Feature importance scoring
The linear regression model was trained for one hundred iterations with different test (15% of the data) and train (85% of the data) subsets. The top ten loadings of the ten principal components with the highest absolute coefficients were extracted for each iteration. The frequency at which a feature occurs in this subset of features was taken as a measure of feature importance. For example, a feature occurring in the top 10 loadings of every single top 10 PC will have a frequency of occurrence of 1.
UMAP representation
Transcript features were preprocessed as described above and were used as the input for the UMAP algorithm as implemented in Python58,59.
Immunofluorescence and FISH microscopy
Microscopy images were acquired on a CellVoyager 7000 microscope (Yokogawa) equipped with an enhanced CSU-W1 spinning disk (Microlens-enhanced dual Nipkow disk confocal scanner, wide view type) and Andor cSMOS cameras or on a CellVoyager 8000 microscope (Yokogawa) equipped with CSU-W1 spinning disk and ORCA-Flash4.0 V3 cameras. Images were acquired using a 60x Nikon water immersion objective (NA = 1.2) or 40x Nikon air objective (NA = 0.95) on the CellVoyager 7000, and using a UPLSAP60xW customized Yokogawa objective (NA = 1.2) on the CellVoyager 8000. Z-stacks with a 1 μm spacing were acquired per site, spanning the whole height of the sample (12–20 μm). For subsequent processing, maximum intensity projections (MIPs) were performed for each site, except where noted.
Image processing
Nuclear speckles were segmented based on SC35 or SON intensity images using the pixel classifier functionality of Ilastik v1.4.0116,117. Nuclei were segmented based on DAPI intensity images using Cellpose118. Image processing was performed on a computing cluster (ScienceCloud) (https://www.zi.uzh.ch/en/teaching-and-research/science-it/computing/sciencecloud.html) provided by the Service and Support for Science IT (S3IT) facility of the University of Zurich (UZH) using TissueMAPS (https://github.com/pelkmanslab/TissueMAPS), Fractal (https://fractal-analytics-platform.github.io/) and custom Python scripts. Pearson correlation coefficients were calculated in python using scipy.stats.

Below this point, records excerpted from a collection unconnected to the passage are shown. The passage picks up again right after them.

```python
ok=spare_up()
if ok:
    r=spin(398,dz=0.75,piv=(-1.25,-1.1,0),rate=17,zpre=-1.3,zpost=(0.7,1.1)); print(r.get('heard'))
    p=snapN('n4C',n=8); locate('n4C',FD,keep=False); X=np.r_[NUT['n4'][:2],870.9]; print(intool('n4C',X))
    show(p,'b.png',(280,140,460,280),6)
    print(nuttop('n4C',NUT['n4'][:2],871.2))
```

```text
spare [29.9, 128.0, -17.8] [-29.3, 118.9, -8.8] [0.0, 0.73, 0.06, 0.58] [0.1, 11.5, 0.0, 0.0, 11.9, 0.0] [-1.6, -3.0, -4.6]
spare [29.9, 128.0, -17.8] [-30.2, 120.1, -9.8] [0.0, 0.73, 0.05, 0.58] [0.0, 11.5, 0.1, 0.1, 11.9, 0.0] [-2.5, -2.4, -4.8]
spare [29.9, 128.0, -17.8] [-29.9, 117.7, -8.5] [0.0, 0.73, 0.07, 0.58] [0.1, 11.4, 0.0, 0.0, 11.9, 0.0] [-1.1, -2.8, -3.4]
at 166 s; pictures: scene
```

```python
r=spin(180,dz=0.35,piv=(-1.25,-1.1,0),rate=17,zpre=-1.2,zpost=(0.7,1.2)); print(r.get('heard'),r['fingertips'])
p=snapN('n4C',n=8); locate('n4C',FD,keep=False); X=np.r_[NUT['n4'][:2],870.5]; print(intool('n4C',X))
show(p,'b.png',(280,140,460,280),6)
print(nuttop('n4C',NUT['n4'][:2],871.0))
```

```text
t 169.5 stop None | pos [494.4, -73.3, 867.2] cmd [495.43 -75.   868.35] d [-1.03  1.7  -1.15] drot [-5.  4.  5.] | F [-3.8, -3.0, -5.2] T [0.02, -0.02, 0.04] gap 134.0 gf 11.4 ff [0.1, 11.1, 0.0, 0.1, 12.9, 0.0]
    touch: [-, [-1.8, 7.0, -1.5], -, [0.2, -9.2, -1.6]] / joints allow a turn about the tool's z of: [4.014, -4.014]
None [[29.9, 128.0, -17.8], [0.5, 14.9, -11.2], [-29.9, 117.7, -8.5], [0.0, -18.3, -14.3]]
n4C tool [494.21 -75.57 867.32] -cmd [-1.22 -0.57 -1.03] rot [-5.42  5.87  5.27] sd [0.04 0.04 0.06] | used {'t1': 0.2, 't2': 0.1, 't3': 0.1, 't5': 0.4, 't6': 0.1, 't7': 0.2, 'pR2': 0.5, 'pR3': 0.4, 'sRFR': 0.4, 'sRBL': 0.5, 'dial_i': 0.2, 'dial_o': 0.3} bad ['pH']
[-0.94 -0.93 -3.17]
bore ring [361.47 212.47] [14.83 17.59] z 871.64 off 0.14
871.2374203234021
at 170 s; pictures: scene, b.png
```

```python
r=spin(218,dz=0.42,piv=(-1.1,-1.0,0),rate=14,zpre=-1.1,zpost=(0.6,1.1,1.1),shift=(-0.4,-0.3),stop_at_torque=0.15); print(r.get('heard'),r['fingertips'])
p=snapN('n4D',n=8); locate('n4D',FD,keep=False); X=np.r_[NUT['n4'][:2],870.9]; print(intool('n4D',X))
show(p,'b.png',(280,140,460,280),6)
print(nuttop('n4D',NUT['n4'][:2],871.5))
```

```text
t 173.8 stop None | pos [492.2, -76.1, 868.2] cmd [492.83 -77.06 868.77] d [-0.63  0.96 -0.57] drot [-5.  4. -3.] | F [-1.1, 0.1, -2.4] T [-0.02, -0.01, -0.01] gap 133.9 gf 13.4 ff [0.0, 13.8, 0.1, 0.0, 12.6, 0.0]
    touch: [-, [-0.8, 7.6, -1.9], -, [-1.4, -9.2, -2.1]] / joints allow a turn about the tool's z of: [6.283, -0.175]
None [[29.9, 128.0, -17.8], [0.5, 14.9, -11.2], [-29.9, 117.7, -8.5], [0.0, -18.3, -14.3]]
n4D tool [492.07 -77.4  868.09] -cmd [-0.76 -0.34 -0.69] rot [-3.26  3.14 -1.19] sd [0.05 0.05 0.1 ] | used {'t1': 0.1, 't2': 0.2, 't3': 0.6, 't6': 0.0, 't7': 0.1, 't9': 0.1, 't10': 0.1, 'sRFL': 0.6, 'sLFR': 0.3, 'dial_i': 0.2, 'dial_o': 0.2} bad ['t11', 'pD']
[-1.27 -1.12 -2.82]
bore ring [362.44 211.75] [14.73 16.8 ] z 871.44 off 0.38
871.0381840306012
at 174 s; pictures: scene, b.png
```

Pseudocoloring of smFISH images
Intensity values of smFISH images were mapped to different color gradients depending on the subcellular localization of the signal. Signal overlapping with nuclear speckle segmentation (FISH ∩ nuclear speckles, based on SON-mEGFP or SC35 antibody staining) was mapped to an orange gradient, while signal not overlapping with speckles (FISH \ nuclear speckles) was mapped to a blue gradient. Intensities for the same smFISH target were always scaled the same way across both gradients. Outlines of nuclei (segmented based on DAPI) and nuclear speckles (segmented based on SC35) are indicated by white overlays. Color gradients were applied in Python using the microfilm package v0.2.1.
Reporting summary
Further information on research design is available in the Nature Portfolio Reporting Summary linked to this article.